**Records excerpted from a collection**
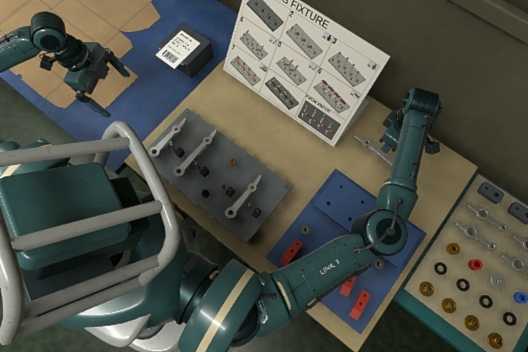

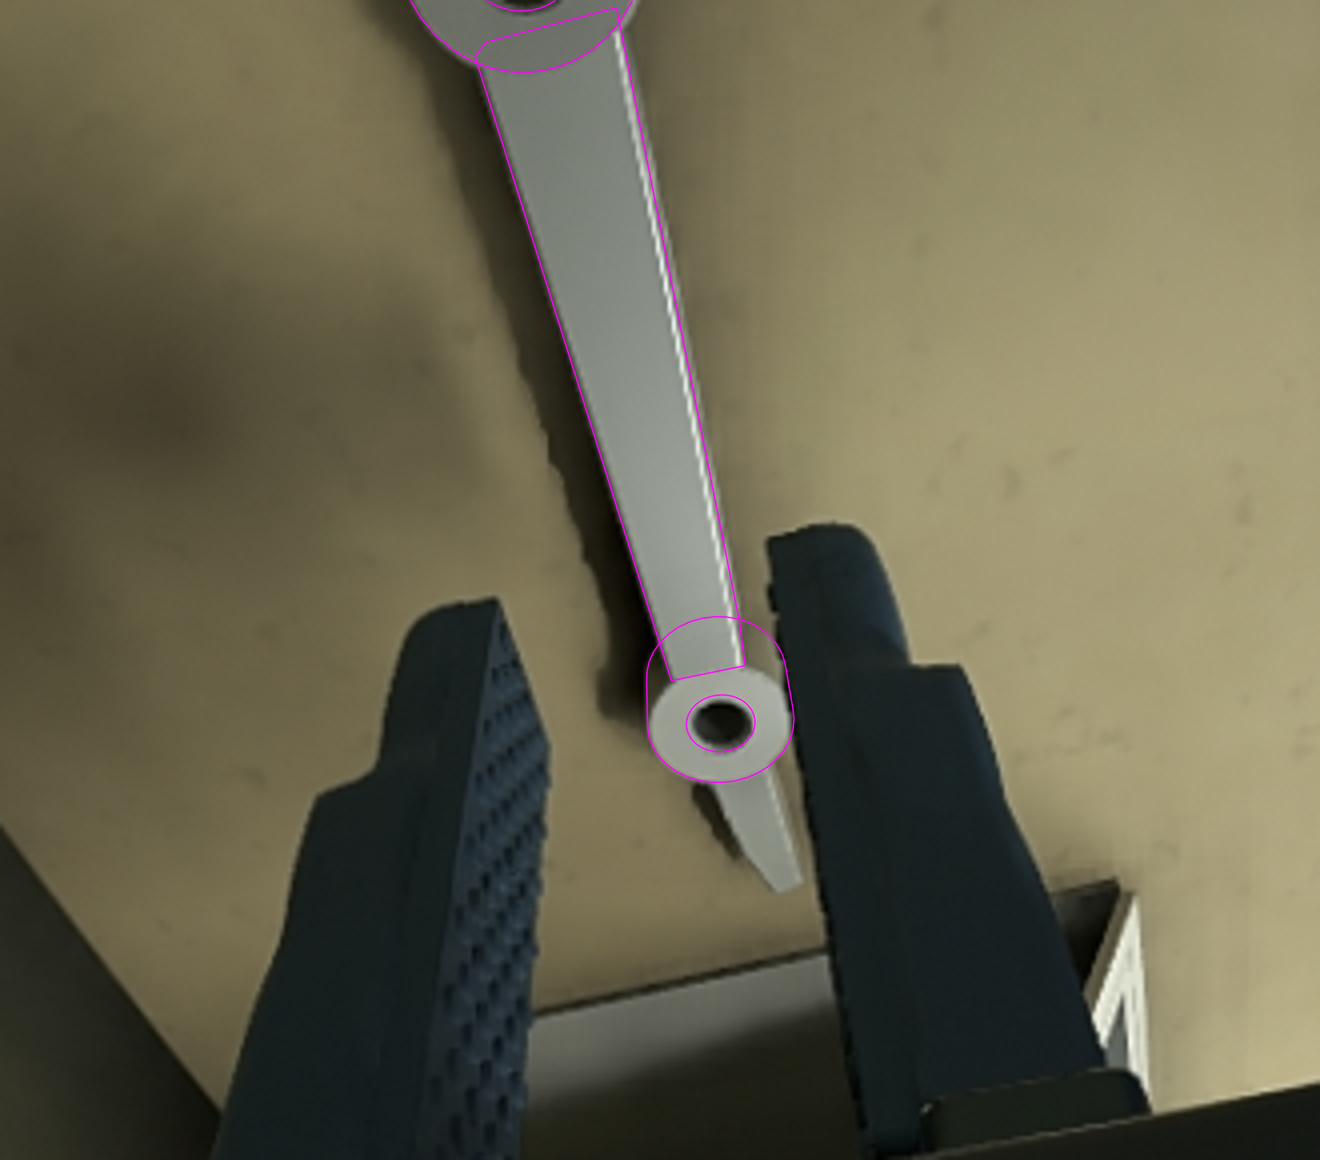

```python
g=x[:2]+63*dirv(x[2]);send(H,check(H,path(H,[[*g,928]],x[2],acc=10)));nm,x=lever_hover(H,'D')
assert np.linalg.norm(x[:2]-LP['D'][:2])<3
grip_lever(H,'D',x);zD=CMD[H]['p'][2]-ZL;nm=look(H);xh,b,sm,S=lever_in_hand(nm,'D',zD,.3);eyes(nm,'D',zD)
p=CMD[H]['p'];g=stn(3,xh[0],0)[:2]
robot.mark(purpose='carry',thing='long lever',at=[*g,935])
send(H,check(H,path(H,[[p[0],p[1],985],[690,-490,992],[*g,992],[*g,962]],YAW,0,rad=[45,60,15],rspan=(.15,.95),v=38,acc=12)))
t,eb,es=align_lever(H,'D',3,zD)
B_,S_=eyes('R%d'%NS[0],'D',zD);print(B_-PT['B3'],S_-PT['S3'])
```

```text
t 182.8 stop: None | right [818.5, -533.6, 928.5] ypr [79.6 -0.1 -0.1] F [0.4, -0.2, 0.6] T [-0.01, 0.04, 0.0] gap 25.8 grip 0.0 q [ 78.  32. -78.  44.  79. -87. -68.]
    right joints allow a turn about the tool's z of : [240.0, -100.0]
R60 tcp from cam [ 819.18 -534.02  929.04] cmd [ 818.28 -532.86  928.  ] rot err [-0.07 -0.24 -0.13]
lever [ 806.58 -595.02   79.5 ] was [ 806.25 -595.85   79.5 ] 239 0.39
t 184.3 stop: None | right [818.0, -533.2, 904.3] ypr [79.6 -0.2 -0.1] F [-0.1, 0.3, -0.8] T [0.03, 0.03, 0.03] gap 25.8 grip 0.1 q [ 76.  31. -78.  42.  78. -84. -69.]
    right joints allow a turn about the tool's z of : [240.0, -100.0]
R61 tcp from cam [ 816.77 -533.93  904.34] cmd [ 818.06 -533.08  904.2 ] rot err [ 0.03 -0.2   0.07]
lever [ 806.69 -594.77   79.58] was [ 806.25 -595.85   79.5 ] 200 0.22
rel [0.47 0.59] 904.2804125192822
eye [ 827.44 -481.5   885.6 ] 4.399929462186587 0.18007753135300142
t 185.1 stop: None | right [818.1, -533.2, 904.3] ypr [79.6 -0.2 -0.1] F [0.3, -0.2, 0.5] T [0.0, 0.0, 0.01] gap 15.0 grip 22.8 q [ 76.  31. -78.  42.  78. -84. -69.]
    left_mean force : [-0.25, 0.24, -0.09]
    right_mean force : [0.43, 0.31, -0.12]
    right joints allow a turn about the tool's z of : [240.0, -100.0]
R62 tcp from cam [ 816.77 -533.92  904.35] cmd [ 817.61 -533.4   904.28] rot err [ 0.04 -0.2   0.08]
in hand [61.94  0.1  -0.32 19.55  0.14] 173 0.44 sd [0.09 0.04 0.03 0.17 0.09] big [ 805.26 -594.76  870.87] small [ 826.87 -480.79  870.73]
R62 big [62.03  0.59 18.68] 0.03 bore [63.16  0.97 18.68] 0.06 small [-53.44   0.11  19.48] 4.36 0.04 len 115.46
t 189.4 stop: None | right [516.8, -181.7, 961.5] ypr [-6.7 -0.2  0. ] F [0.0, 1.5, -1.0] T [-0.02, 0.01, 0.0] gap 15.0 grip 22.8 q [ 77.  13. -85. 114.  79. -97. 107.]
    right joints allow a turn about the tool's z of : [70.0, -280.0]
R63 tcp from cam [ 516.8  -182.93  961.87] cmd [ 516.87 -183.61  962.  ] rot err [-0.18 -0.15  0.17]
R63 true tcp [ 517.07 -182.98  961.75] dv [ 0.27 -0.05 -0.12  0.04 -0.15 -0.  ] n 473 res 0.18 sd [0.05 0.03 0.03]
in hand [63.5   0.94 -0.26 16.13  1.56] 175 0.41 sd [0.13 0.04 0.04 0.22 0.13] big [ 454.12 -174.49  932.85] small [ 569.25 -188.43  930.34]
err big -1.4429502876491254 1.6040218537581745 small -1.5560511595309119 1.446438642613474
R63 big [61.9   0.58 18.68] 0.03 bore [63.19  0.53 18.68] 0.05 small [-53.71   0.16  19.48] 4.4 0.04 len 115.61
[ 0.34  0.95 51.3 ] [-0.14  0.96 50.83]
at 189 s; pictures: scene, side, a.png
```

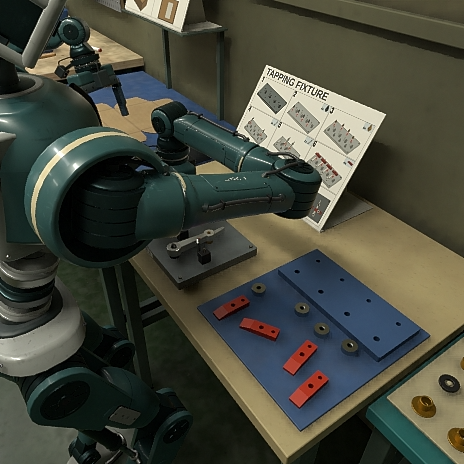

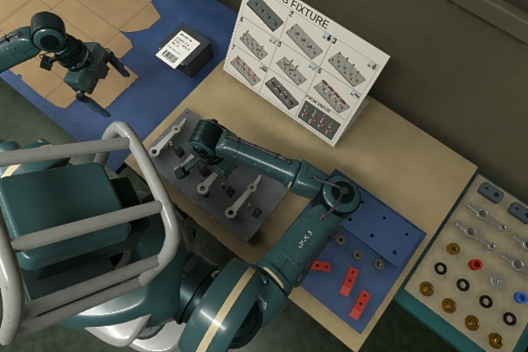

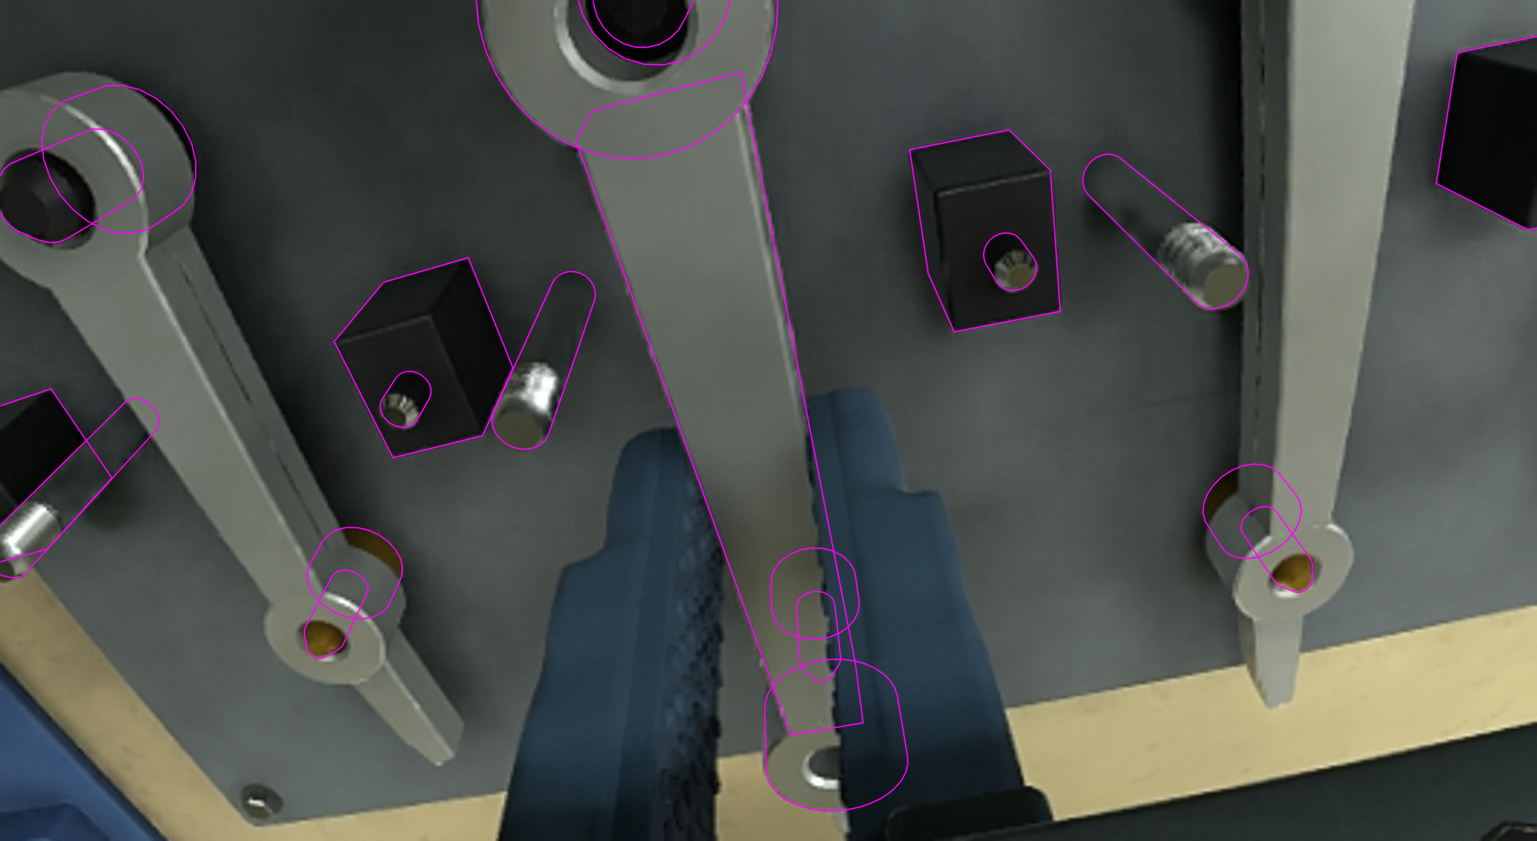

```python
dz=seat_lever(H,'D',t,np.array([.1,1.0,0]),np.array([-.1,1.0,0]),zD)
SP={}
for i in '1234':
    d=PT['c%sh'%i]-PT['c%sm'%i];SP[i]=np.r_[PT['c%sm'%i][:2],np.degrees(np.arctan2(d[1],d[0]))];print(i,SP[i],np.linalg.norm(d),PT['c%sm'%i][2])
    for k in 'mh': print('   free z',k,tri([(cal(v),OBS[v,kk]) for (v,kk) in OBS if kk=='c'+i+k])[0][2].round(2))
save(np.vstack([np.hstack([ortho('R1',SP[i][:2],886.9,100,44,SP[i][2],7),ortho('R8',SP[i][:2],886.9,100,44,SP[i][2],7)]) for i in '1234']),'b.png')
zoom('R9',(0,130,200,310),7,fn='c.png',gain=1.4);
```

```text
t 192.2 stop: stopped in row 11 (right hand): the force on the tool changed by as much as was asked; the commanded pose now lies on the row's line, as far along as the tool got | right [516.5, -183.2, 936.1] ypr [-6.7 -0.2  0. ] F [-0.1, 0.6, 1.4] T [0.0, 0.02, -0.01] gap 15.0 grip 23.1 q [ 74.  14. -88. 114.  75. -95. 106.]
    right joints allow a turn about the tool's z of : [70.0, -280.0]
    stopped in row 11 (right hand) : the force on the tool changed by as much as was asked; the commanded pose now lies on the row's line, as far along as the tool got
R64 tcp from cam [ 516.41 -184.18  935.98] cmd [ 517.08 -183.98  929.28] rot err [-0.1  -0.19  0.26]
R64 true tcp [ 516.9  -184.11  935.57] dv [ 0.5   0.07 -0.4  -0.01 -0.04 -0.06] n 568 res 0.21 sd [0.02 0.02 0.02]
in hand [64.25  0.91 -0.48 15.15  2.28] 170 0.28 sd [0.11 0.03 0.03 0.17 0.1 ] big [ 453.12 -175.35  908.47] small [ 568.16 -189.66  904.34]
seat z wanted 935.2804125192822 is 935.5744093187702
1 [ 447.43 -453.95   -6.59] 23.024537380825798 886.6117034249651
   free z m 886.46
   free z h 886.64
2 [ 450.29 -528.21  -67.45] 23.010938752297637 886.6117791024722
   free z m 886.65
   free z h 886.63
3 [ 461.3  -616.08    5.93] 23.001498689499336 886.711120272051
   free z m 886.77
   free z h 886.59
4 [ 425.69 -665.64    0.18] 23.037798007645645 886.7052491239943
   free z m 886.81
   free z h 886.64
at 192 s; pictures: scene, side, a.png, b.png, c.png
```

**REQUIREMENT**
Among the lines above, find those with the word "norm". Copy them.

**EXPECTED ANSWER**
assert np.linalg.norm(x[:2]-LP['D'][:2])<3
    d=PT['c%sh'%i]-PT['c%sm'%i];SP[i]=np.r_[PT['c%sm'%i][:2],np.degrees(np.arctan2(d[1],d[0]))];print(i,SP[i],np.linalg.norm(d),PT['c%sm'%i][2])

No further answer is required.